Boston, Mass., June 16, 2017 – The Institute for Clinical and Economic Review (ICER) has released an Evidence Report assessing the comparative clinical effectiveness and value of two anabolic agents for treatment of osteoporosis in postmenopausal women who are at high risk for fracture: abaloparatide (Tymlos™, Radius Health, Inc.) and teriparatide (Forteo®, Eli Lilly and Co.). The report also includes a summary of trial results of a third anabolic agent, romosozumab (Amgen, Inc. and UCB, Inc.), which is currently under review by the Food and Drug Administration (FDA).

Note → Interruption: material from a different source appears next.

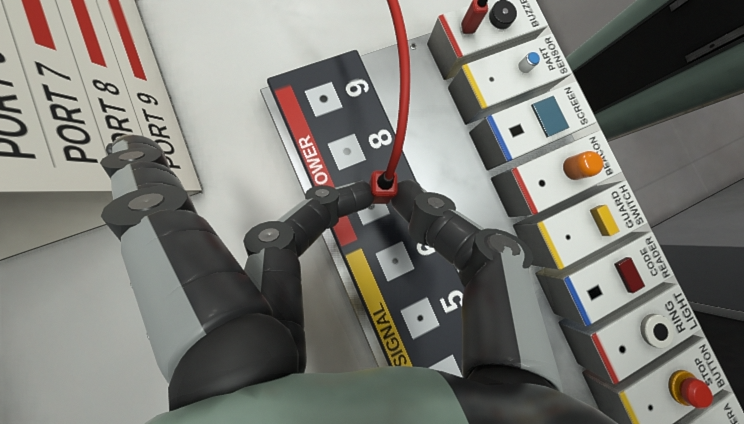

“Abaloparatide and teriparatide are important treatment options for patients for whom other therapies have not been effective. Our report suggests that the evidence is inadequate to distinguish among the available options, and that estimated price after rebates remains too high for both drugs to align well with the added benefit they bring to patients,” noted David Rind, MD, MSc., ICER’s Chief Medical Officer. “These findings will be debated at our public meeting on this topic, where we will also engage stakeholders in addressing how best to apply the available evidence to pricing and coverage to ensure that patients can receive appropriate care.”

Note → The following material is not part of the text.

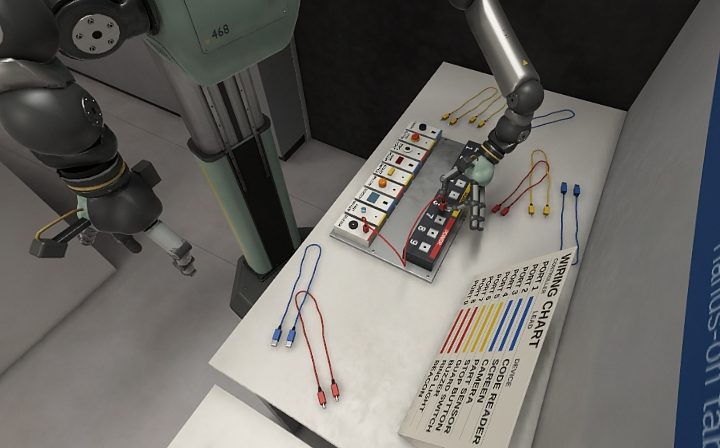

A draft version of this report was previously open for a four-week public comment period. The updated Evidence Report reflects changes made based on comments received from patient groups, clinicians, the manufacturers of the drugs, and other stakeholders.

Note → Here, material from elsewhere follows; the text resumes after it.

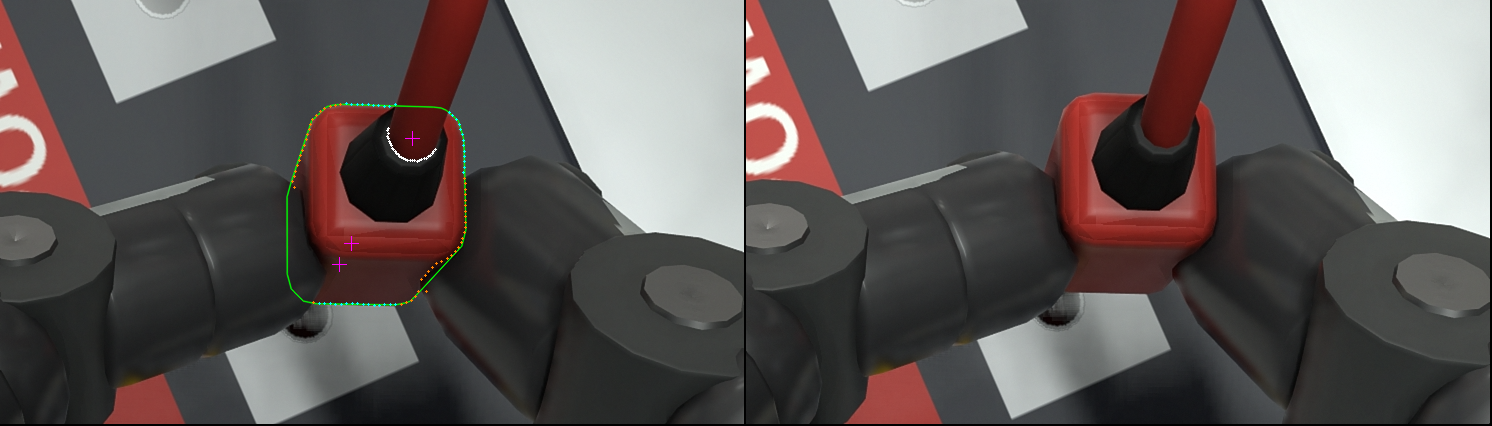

ICER’s draft report included detailed clinical and economic analyses of romosozumab, initially expected to receive FDA approval in 2017. In May, Amgen and UCB announced topline results from the ARCH trial of romosozumab, which included a new safety signal related toserious cardiovascular adverse events. The companies no longer expect FDA approval of romosozumab in 2017 while the ARCH trial data are evaluated. As a result of this delay, ICER has removed romosozumab from the analyses, and CTAF will not consider any voting questions that include romosozumab at the June 30th meeting.
ICER’s report assessed evidence for each of the three anabolic therapies for use by postmenopausal women who have osteoporosis and are at high risk for fractures; however, evidence ratings were assigned only to abaloparatide and teriparatide.
ICER’s analyses concluded that, when compared to no therapy, the evidence on both therapies provides moderate certainty of a small or substantial net health benefit. Data were judged insufficient, however, to distinguish benefit between the two agents. Evidence comparing abaloparatide and teriparatide to zoledronic acid was promising but ultimately inconclusive.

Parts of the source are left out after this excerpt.